The SAHRC on Wednesday said it was “pleased” with the response it had received to its recommendations to the home affairs department, and planned to meet Gigaba “in due course to discuss the details around monitoring of the centre and the remaining recommendations around protocols for access by civil society organisations”.


The law is clear but it is ignored

The law is simple, and has been so for more than a decade: illegal immigrants may be held for 30 days as efforts are made to deport them and, if a court issues a warrant, they may be held for 120 days. After that there is no wiggle room, no possible extensions and no excuses, because South Africa considers it manifestly unfair to hold someone for more than four months when their only crime is not having the correct papers. At Lindela that law does not apply.

Numbers are often hard to come by but during its investigation this year the South African Human Rights Commission (SAHRC) obtained six detainee lists for Lindela. From that historical data it was able to report that 52 people had been at the centre for more than the 120-day maximum period. Four had been at Lindela for more than 300 days. The record-holding inmate had been held for a little over 13 months.

Courts have been telling the department of home affairs since February 2000 that such lengthy detentions are illegal. Lindela has been in more or less continuous contempt of court ever since.

“In spite of these judicial pronouncements, the respondents still persist in detaining illegal foreigners for more than 30 days and a maximum of 120 days without valid warrants having been issued,” the high court in Johannesburg said in August.

For the full duration of four different government administrations the department of home affairs has argued that it cannot adhere to the law because foreigners tend to be “shifty”, and their governments are bad at administration.

Those who spend a long time at Lindela do so because they refuse to tell officials from which country they come from, the department again told the court this year, and sometimes because their embassies either will not co-operate or cannot issue emergency travel papers within four months.

But, as in the past, home affairs again provided no evidence of these allegations, and failed to convince the court that it has done anything to fix diplomatic problems over the past 15 years. Judge Moroa Tsoka said that counsel for the department could not “advance any cogent reasons why political pressure could not be exerted on the relevant embassies to co-operate”.

The courts have not been alone in their inability to effect change at Lindela.

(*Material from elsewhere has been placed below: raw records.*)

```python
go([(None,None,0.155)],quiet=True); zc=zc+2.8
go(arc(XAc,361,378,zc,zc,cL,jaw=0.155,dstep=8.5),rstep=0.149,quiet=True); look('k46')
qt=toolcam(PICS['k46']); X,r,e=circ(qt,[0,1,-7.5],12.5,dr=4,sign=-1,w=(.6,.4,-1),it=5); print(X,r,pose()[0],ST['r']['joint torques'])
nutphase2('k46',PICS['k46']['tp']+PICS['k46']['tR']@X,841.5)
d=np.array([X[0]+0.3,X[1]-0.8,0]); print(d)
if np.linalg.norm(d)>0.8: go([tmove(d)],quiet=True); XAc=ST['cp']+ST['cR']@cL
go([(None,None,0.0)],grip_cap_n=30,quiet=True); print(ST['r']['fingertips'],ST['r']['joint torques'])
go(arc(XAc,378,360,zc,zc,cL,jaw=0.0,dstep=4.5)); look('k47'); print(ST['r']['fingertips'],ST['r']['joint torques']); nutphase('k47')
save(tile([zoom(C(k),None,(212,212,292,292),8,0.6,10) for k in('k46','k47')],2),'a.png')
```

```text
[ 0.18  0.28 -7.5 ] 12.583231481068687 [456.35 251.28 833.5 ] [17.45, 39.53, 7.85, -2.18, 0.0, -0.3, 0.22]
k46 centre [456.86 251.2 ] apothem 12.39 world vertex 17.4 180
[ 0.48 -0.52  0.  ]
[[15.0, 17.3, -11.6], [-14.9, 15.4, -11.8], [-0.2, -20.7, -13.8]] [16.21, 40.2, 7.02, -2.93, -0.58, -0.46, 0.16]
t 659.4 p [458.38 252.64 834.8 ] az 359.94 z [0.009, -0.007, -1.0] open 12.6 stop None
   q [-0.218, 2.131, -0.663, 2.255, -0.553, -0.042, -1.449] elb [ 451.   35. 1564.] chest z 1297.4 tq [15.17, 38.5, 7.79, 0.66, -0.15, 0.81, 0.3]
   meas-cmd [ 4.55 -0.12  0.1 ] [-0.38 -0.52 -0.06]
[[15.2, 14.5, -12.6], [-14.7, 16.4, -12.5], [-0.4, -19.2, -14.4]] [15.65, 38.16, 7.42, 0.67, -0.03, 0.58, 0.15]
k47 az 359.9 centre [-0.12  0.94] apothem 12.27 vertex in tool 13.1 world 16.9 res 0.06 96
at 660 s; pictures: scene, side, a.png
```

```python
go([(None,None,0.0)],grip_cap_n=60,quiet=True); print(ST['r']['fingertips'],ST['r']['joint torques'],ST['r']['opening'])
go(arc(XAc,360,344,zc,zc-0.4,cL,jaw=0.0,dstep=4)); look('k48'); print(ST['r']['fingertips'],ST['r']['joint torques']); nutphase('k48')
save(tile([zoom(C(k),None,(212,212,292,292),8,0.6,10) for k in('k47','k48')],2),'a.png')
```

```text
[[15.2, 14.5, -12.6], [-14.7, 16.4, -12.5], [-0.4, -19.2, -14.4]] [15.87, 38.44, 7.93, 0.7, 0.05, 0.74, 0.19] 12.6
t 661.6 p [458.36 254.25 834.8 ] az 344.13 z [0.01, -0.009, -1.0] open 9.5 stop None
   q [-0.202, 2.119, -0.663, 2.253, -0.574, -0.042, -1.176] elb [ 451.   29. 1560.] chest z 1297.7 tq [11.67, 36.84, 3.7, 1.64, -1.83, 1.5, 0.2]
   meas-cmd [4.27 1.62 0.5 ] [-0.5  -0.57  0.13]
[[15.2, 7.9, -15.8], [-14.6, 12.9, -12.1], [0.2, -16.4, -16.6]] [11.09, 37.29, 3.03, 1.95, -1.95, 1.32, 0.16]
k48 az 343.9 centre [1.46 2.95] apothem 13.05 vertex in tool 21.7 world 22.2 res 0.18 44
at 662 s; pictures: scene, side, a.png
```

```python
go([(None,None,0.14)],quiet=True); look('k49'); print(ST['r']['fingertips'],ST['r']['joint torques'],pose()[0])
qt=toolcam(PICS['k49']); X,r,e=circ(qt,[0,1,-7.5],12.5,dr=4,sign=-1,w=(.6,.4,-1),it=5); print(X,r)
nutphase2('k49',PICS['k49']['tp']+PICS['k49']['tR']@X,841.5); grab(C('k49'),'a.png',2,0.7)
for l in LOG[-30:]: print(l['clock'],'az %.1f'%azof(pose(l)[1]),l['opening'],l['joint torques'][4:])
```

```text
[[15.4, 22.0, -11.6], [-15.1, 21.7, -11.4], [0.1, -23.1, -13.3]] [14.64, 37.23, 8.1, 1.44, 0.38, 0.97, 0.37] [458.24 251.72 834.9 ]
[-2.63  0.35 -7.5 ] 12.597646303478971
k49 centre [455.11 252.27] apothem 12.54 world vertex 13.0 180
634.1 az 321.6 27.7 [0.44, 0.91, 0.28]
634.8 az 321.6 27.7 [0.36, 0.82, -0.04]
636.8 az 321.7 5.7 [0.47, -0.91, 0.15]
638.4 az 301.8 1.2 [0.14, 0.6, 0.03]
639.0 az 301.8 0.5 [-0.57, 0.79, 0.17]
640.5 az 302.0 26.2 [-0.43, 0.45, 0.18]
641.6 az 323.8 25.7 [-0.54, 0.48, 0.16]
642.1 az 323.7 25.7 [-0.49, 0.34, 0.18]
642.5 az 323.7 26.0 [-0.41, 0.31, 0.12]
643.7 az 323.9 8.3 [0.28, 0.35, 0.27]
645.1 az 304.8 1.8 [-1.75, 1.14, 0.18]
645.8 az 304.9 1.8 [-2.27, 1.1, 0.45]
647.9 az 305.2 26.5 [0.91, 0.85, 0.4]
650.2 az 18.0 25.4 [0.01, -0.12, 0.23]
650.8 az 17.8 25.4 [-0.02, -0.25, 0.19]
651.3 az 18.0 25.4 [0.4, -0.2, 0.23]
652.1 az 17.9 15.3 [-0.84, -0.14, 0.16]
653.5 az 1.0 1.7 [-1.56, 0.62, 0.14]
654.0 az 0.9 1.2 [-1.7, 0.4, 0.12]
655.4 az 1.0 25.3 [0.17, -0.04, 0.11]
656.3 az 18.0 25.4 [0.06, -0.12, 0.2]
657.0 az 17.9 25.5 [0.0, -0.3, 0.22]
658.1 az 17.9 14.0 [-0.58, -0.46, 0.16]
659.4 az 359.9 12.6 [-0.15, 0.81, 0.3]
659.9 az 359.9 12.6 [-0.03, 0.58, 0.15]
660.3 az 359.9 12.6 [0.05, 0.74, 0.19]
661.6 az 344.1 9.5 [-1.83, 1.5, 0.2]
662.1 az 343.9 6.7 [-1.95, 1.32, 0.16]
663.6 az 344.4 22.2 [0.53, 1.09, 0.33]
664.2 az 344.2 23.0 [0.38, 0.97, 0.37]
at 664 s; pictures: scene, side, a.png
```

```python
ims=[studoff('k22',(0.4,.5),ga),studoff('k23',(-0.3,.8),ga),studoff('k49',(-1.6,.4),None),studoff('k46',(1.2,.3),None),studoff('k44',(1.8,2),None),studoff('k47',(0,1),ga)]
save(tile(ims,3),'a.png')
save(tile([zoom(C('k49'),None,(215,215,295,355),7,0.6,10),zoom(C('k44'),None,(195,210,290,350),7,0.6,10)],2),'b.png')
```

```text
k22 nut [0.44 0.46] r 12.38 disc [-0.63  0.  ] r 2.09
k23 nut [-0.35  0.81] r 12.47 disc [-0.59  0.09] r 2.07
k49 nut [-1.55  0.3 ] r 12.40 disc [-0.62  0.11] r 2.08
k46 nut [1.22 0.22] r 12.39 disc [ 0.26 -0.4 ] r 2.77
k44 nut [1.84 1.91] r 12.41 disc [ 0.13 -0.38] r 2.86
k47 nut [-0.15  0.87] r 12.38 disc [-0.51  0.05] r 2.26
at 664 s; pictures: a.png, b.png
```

In 2012 Constitutional Court Judge Edwin Cameron, a noted HIV activist, got into something of an argument with officials at Lindela during a visit to the centre. When he pointed out that no condoms were available to inmates (who are segregated by sex) he was told, “it will promote sexual behaviour”. Cameron’s displeasure eventually elicited a promise that condoms would be provided.

Two years later the SAHRC noted, as the first specific healthcare area that should be addressed at Lindela, “the lack of availability of condoms”.